Başbakan Yardımcısı Cemil Çiçek, zaman zaman gazetecilere takılır: "Valla bazı arkadaşlarınızın maaşının bir kısmını almam lazım!"
Sonra devam eder...
"Konu ne olsa Cemil Çiçek'ten iki satır alıp, yazayım deniyor. İyi de bütün kavgayı ben mi vereceğim?" Ve nihayet işi, "Ben, Hükümet Sözcüsü değilim, Bakanlar Kurulu sözcüsüyüm" noktasına getirir ve susar.
Bakan-gazeteci ilişkisinin ilginç örneğidir Çiçek. Ne zaman susacağını iyi bilir. Ne söylemeyeceğini ise çok iyi... Devleti tanır. Kamuoyu nabzını tutar. Bildik doğruları vardır ama son analizde parti neye karar verirse, siyasi etik gereği önde gelen savunucusu olur. İşte bu profil içinde Çiçek'e son günlerde sorulan bir soru da anayasa değişikliği ve referandumla ilgili... Çiçek diyor ki...

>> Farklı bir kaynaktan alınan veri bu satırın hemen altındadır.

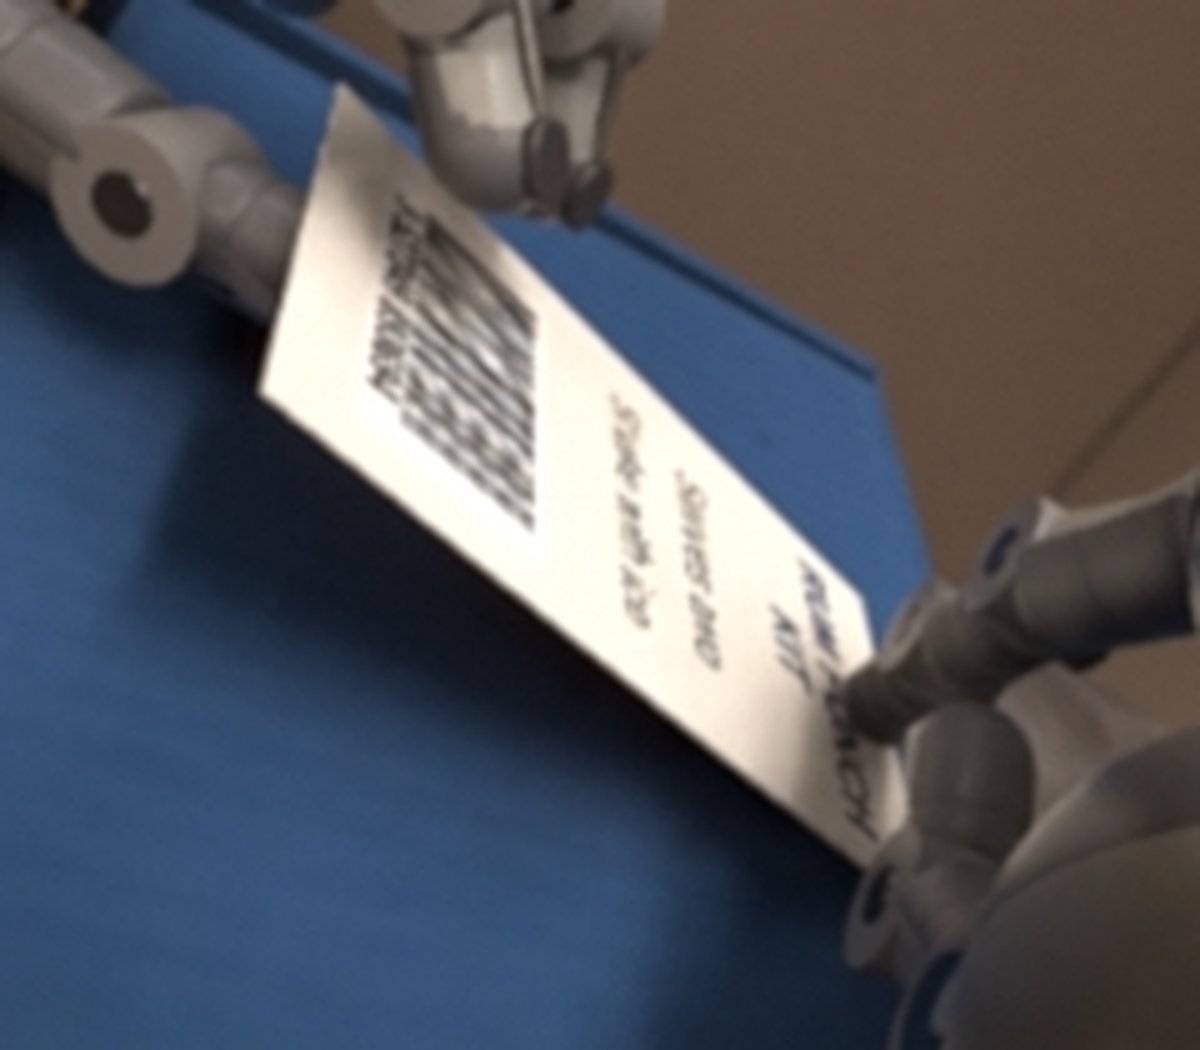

"Her yol anayasaya çıkıyor. Tamam anayasa değişikliğini yapacağız, yani ayağımızı kaldıracağız. Peki nereye basacağız? Ayağımızı basacak taş mı var? Örneğin, anayasanın 10 ve 42. maddelerini değiştirmek için muhalefetin önemli bir bölümünün desteği ile ayağımızı kaldırdık ama bastığımız taş yosunluymuş, kaydık, düştük! Konunun Meclis'te çözülmesi esastır. Lakin zemin uygun değil. Örneğin, ombudsmanlık yasası çıkarken CHP, 'Anayasa değişikliği gerekiyor' dedi. Şimdi anayasa paketine dahil etsek, 'Siz, Türkiye'ye kadılık sistemini getirmek istiyorsunuz' diye karşı çıkıyor!"